I’m going with trial one… not just because I can’t pronounce the trial two drug names and would rather not lose my hair, but mostly because the Nivo/Urelumab is ONLY available to me RIGHT NOW. There’s only one slot left in the trial at NYU, and it’s only available to patients who have just failed certain immunotherapy combos. Like me. The second trial just just just opened, and I was assured that it will be an option a couple of months down the road, if need be.
So instead of getting 75mg of Nivo every two weeks, I’ll be getting 240mg of Nivo and another promising immunotherapy drug. Something new I learned this week is that the more immunotherapy drugs you get, the more adept your immune system becomes at killing cancer. T-Cells have memory, so the effects of immunotherapy are collective. Kathy, an NP on my oncology team, recently said to me, “Jen, we have patients who go through ten different courses of treatment and the eleventh one works, and then they’re healthy for years and years.”
I see this as kind of like a student going to all different math tutors, trying to learn a particular concept. Maybe the first teacher almost gets through, and the student successfully solves a few problems, but is still scratching his or her head. And then a few more tutors help to slightly improve the student’s understanding. Then, just the right tutor walks in and presents the concept from just the right angle and the student has that lightbulb-over-the-head moment. I have been white-knuckle holding on to Kathy’s words – and to the fact that insanely rapid progress in Melanoma treatment means that maybe the tutor that can produce MY lightbulb moment is just finishing up grad school. Ok, I’m done nerding out. The bottom line is that there is hope. There is a lot of fucking hopeful hope.

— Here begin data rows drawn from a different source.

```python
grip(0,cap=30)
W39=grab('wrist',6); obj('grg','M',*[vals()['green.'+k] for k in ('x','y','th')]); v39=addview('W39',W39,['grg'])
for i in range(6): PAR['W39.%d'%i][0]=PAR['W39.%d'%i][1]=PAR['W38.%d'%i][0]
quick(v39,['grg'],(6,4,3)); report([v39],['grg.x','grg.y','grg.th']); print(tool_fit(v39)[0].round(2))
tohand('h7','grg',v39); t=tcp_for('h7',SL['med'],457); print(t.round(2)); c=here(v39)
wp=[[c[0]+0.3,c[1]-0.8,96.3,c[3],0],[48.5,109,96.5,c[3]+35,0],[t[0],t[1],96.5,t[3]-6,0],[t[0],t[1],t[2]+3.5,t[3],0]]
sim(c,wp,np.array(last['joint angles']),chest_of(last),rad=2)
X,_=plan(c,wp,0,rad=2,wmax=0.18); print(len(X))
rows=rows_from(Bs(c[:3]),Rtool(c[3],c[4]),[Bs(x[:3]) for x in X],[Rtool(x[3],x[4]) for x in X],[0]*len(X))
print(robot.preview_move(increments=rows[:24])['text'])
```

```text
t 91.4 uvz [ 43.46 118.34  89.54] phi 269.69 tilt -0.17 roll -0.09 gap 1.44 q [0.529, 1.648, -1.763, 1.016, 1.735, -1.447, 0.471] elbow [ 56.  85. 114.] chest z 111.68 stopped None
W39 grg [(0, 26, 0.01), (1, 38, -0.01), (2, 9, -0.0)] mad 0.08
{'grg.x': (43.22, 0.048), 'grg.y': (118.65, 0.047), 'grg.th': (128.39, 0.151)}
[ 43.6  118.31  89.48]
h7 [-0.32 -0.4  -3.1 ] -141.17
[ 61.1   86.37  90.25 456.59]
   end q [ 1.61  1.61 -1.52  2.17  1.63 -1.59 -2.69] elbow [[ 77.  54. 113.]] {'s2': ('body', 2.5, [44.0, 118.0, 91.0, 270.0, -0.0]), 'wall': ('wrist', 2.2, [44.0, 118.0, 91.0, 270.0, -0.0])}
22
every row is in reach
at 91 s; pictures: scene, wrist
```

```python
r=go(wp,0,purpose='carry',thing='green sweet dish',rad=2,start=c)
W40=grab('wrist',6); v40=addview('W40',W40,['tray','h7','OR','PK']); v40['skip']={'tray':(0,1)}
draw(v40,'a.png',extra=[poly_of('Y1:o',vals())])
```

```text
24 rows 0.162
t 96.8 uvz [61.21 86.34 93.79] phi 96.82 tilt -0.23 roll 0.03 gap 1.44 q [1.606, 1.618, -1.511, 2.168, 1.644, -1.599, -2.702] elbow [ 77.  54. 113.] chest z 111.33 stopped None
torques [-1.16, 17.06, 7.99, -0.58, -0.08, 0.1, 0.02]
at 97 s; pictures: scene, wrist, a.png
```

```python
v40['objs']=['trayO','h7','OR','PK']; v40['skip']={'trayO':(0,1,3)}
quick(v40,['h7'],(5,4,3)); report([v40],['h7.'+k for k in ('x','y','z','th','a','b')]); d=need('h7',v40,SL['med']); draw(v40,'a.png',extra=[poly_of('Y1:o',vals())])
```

The past three months have been emotional hell – not so much because I was scared I was going to die as for the fact that I simply didn’t know how I should feel. I was trapped in a holding pattern. I hadn’t the foggiest idea of what 2017 might look like, whether there were risky surgeries or antiquated treatments as hail mary’s on my horizon. I couldn’t make any tangible plans , couldn’t even buy plane tickets to Florida for the upcoming wedding of two of my closest friends. It felt like someone had pressed pause on my spirit. Now that I have a plan A aaaand a plan B, and the confidence that plans C,D,E, and F are already in the pipeline, I finally feel like I have some semblance of control over my world again. I feel like I finally have the energy to jump back on the positivity train. I mean, yeah, I still have a bunch of tumors in my gut. But I ain’t gonna let those bitches stop me from smiling and striving. I’ve often talked about how cancer has waged war on my body. Well, now it’s time for me to wage war on cancer. And lucky me – I’ve got tumor bombs in my pocket.